ГЛАВА XII
От крепостных ворот мужики и шляхта, мещане из окрестных городов, люди обоего пола, всех возрастов и всякого звания, с пением псалмов на коленях ползли к костелу. Очень медленно текла людская эта река, и теченье ее то и дело приостанавливалось, когда тела сбивались слишком плотно. Хоругви всеми цветами радуги переливались на нею. Порой песнопенья смолкали, толпы людей начинал читать молитву, и тогда из конца в конец перекатывался гром голосов. Между молитвами и песнопеньями люди в молчании били поклоны или простирались ниц на земле; слышались только молящие, пронзительные голоса нищих, что сидели по обе стороны людской реки, обнажив перед всеми свои изуродованные члены. Их крик мешался со звоном монет, падавших в жестяные и деревянные чашки. И снова текло море голов, и снова звучали псалмы.
По мере того как волна приближалась к дверям костела, восторг обращался в исступление. Руки простирались к небу, глаза устремлялись ввысь, лица бледнели от волнения или пылали от молитвы.
Исчезла разница между званиями: крестьянские армяки смешались с кунтушами, солдатские колеты — с желтыми кафтанами мещан.
В дверях костела давка стала еще больше.

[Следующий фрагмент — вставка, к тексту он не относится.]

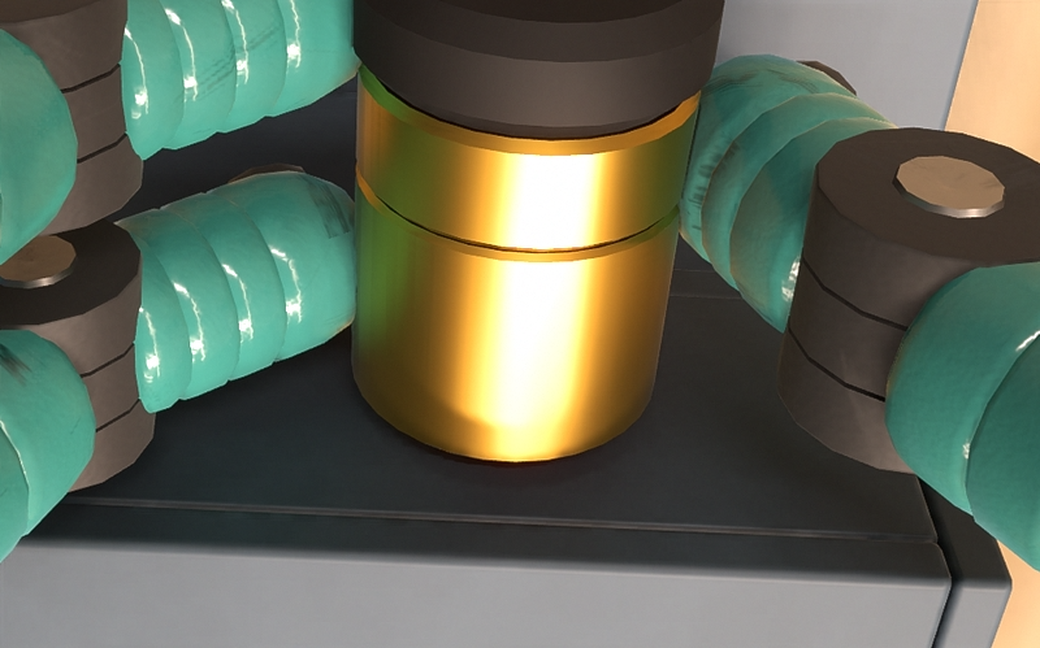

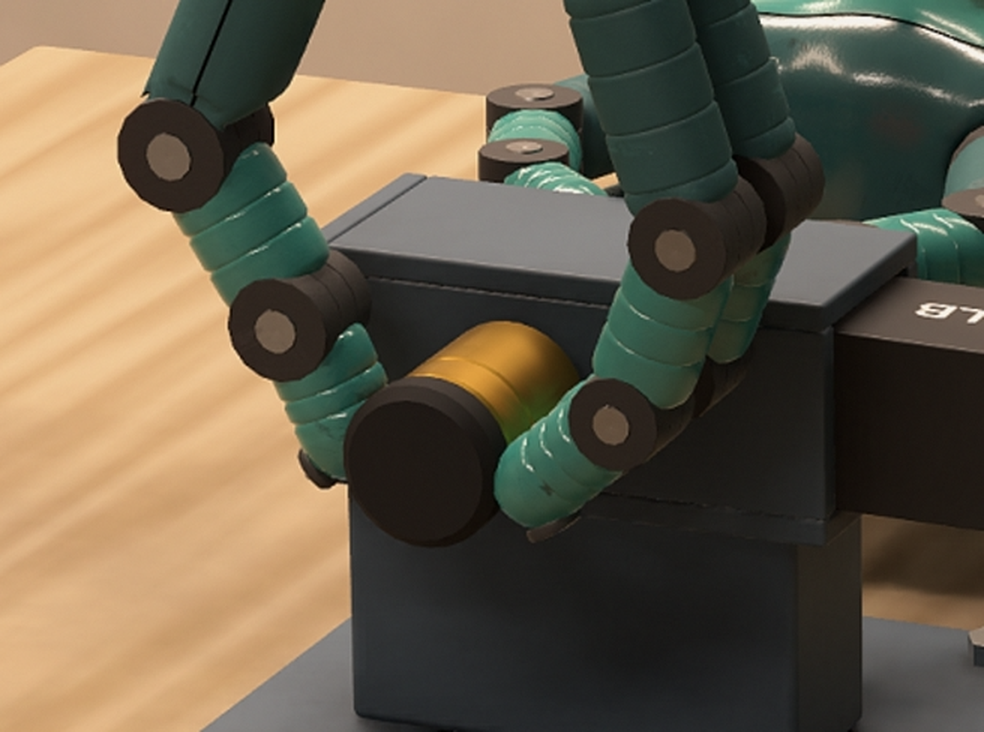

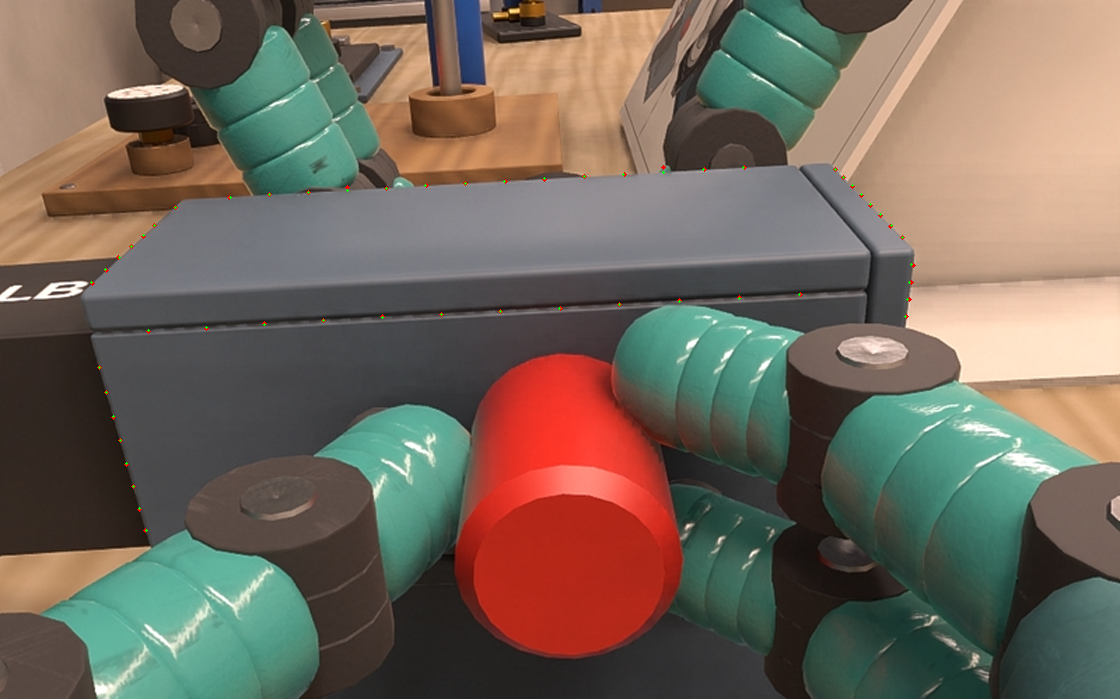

Людские тела образовали уже не реку, а мост, сбитый так плотно, что, казалось, можно пройти по головам и плечам, не коснувшись стопою земли. Не хватало воздуха груди, пространства телу; но дух, ожививший их, придал им железную стойкость. Все молились, никто ни о чем больше не думал; каждый влек на себе толпу, всю ее тяжесть, но никто не падал, и, подталкиваемый тысячами, ощущал в себе силу тысяч, и, погруженный в молитву, в упоении и восторге с этой силой стремился вперед.
Кмициц полз со своими людьми в первых рядах и до костела добрался с первыми богомольцами; затем поток внес его в придел, где стояла чудотворная икона; здесь толпа с рыданием пала ниц, распростерев руки и целуя в исступлении пол. И пан Анджей лежал ниц, когда же он осмелился наконец поднять голову, то едва не лишился чувств от восторга, счастья и вместе с тем смертельного страха.
В приделе царил красный полумрак, который не могли рассеять огоньки свечей, пылавших перед алтарем. Свет струился и сквозь цветные витражи, и блики его, красные, фиолетовые, золотые, трепетали, пламенея, на стенах, скользили по статуям, изгибам, пронизывали самую глубину придела, выхватывая из мрака смутные очертания предметов, как бы погруженных в сон. Таинственные блики рассеивались и сливались с мраком так незаметно, что исчезала грань между светом и тьмой. Свечи на алтаре пылали в золотых нимбах. Фимиам кадильниц застилал придел багряною дымкой; на белой ризе монаха, служившего литургию, слабо мерцали переливы красок. И этот полусвет, и этот полумрак — все было неземным: неземными были блики, неземными — тени, таинственные, торжественные, благословенные, проникнутые молитвой, восторгом, священным трепетом.
Из главного корабля костела долетал слитный шум человеческих голосов, словно гул моря, а здесь царила глубокая тишина, прерываемая лишь голосом монаха, певшего молитву.
Завеса на иконе была еще задернута, и от ожидания замирало дыханье в груди. Видны были только глаза молящихся, устремленные в одну точку, неподвижные лица, словно отрешенные от земной жизни, руки, молитвенно сложенные у губ, как у ангелов на образах.
Пению монаха вторил орган, и мягкие, сладостные его звуки плыли будто от райских флейт. Они то струились, как вода в роднике, то падали тихие и густые, как обильный майский дождь.
Но вот ударили трубы и литавры — и трепет обнял сердца.
Завеса над иконой раздернулась надвое, и дождь алмазных искр хлынул сверху на молящихся.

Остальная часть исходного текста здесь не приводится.